La presidenta Claudia Sheinbaum respaldó la designación de Graciela Domínguez Nava como gobernadora interina de Sinaloa y aseguró que la legisladora cuenta con la capacidad para asumir la conducción del estado durante el periodo que corresponda, aunque subrayó que su nombramiento fue una decisión exclusiva del Congreso local.
Al ser cuestionada sobre la llegada de Domínguez Nava al gobierno sinaloense, Sheinbaum aclaró que la Presidencia de la República no intervino en la decisión y destacó que corresponde al Congreso de Sinaloa determinar quién ocupa la gubernatura interina tras la licencia solicitada por Rubén Rocha Moya.
“Es una decisión del Congreso, no es una decisión de la presidenta, es una decisión del Congreso local”, enfatizó.
La mandataria federal señaló que, de acuerdo con lo que conoce de Domínguez Nava, se trata de una mujer con capacidad para desempeñar el cargo y con una trayectoria vinculada con la defensa de la justicia social y el bienestar de la población.
Aunque reconoció que no mantiene una relación cercana con la nueva gobernadora interina, Sheinbaum destacó que Domínguez Nava ha ocupado distintos cargos públicos, entre ellos la Secretaría de Educación Pública y Cultura de Sinaloa, además de responsabilidades legislativas.
La presidenta sostuvo que el principal reto será que la administración interina atienda los pendientes del estado y mantenga una coordinación estrecha con el Gobierno de México, particularmente en materia de seguridad.
“Y tiene que trabajar en coordinación con nosotros para el tema de la seguridad”, señaló.
Sheinbaum también marcó como una de las responsabilidades centrales de la nueva administración conducir con imparcialidad y rectitud el periodo previo a los procesos electorales, al considerar que los gobiernos estatales desempeñan un papel fundamental en la gobernabilidad durante las contiendas.
“Conducir de aquí el periodo que le toca con rectitud, honestidad y por el bienestar del pueblo de Sinaloa”, planteó.
La designación de Domínguez Nava ocurre en un contexto político marcado por cuestionamientos a la administración de Rocha Moya y por voces que habían demandado que la persona encargada de concluir el periodo gubernamental no estuviera vinculada políticamente con el mandatario con licencia.
Frente a esas críticas, Sheinbaum evitó pronunciarse sobre la cercanía política de la nueva gobernadora con Rocha Moya y centró su postura en la facultad constitucional del Congreso local para realizar el nombramiento y en la capacidad que, dijo, reconoce en Domínguez Nava.

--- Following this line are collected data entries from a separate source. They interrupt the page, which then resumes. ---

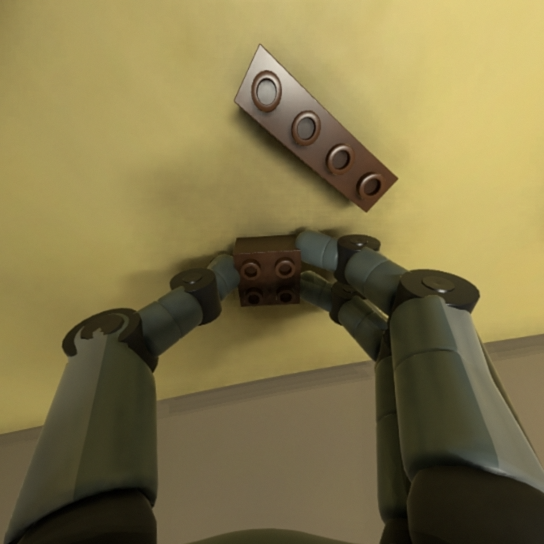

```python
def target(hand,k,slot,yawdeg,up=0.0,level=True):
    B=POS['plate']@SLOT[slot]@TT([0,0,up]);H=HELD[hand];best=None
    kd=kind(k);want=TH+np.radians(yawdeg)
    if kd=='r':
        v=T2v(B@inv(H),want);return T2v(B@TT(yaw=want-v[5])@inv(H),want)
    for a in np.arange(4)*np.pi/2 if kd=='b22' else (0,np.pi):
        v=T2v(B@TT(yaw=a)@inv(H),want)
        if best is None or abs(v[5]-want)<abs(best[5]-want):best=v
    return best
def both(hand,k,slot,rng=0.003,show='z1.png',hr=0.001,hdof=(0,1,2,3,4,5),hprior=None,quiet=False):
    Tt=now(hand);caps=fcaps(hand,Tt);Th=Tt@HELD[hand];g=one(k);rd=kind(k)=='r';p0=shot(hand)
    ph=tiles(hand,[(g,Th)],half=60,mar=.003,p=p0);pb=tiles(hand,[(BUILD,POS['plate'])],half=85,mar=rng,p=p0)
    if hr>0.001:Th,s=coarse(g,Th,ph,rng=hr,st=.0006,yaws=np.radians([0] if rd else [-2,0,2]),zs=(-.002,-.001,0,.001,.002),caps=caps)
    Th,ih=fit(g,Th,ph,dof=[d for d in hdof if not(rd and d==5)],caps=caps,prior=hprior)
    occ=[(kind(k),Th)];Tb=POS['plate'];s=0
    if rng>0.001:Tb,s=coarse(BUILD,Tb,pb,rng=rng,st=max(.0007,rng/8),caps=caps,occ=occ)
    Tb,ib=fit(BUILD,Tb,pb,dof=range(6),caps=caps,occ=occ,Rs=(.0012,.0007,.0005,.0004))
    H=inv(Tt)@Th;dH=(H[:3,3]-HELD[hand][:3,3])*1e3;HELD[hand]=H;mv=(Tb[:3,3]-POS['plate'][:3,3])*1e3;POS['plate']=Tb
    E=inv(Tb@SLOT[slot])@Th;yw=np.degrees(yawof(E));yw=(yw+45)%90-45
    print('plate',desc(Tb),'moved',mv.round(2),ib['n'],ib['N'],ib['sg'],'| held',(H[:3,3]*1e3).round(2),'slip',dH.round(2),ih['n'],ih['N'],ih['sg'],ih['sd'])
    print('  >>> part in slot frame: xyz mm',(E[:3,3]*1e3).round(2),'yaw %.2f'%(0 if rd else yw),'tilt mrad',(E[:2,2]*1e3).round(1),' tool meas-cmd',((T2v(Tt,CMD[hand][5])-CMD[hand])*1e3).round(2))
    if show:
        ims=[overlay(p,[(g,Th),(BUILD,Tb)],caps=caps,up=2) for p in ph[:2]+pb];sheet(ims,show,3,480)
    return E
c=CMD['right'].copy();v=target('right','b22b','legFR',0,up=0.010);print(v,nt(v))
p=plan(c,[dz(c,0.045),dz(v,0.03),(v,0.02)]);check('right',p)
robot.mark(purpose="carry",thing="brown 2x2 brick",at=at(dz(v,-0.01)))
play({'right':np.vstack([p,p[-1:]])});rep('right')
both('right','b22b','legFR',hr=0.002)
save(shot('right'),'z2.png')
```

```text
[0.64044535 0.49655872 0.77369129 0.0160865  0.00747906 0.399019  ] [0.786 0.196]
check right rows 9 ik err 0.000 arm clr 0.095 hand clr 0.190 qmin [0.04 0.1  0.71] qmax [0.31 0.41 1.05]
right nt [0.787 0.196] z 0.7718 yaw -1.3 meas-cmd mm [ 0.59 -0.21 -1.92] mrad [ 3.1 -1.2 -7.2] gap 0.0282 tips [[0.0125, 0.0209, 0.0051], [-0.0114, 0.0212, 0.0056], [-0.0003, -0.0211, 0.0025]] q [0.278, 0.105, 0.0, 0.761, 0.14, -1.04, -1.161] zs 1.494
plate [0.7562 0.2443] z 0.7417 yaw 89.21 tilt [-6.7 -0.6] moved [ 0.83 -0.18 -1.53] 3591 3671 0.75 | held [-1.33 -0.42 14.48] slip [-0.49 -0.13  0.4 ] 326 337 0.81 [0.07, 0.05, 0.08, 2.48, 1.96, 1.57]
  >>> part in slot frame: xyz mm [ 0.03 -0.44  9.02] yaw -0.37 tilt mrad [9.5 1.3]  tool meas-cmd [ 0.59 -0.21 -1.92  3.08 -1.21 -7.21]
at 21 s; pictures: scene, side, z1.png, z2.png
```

La presidenta incluso expresó su disposición a respaldarla desde el ámbito federal para que pueda cumplir con sus responsabilidades.
“Apoyarla en lo que necesite por el bien del pueblo de Sinaloa”, afirmó.

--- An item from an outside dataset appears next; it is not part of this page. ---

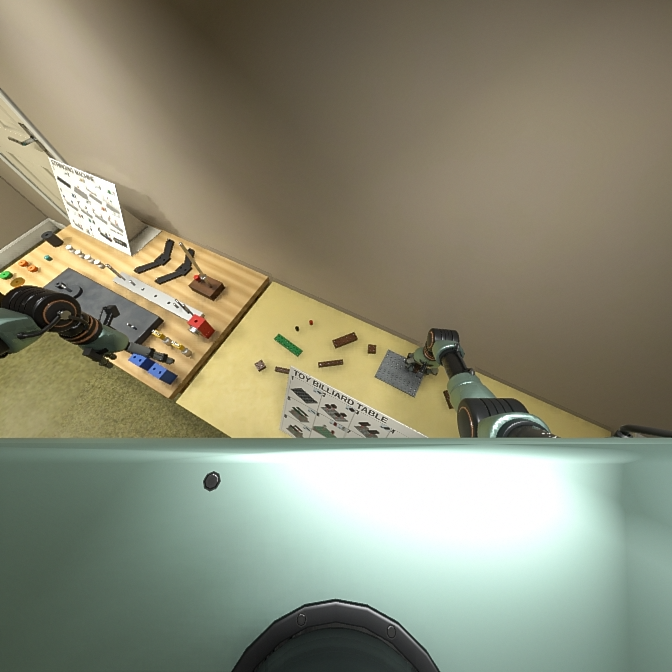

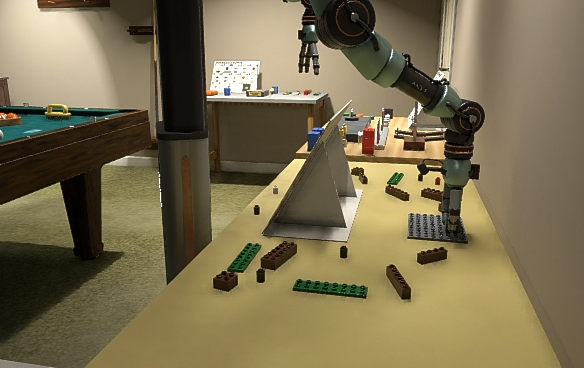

Sheinbaum pidió además que la nueva gobernadora trabaje por la paz, la seguridad y el bienestar de la población, al tiempo que defendió a los sinaloenses de la estigmatización asociada a la violencia y al crimen organizado.
Subrayó que Sinaloa es un estado integrado por campesinos, agricultores, comerciantes, jornaleros, profesionistas y trabajadores que, dijo, buscan salir adelante.
“Se estigmatiza mucho a la gente de Sinaloa de una manera muy injusta”, sostuvo.
La presidenta calificó a Sinaloa como “un gran estado” y destacó el carácter trabajador de sus habitantes, al tiempo que confió en que la nueva administración pueda cerrar el periodo gubernamental con orden, honestidad y atención a los principales problemas de la entidad.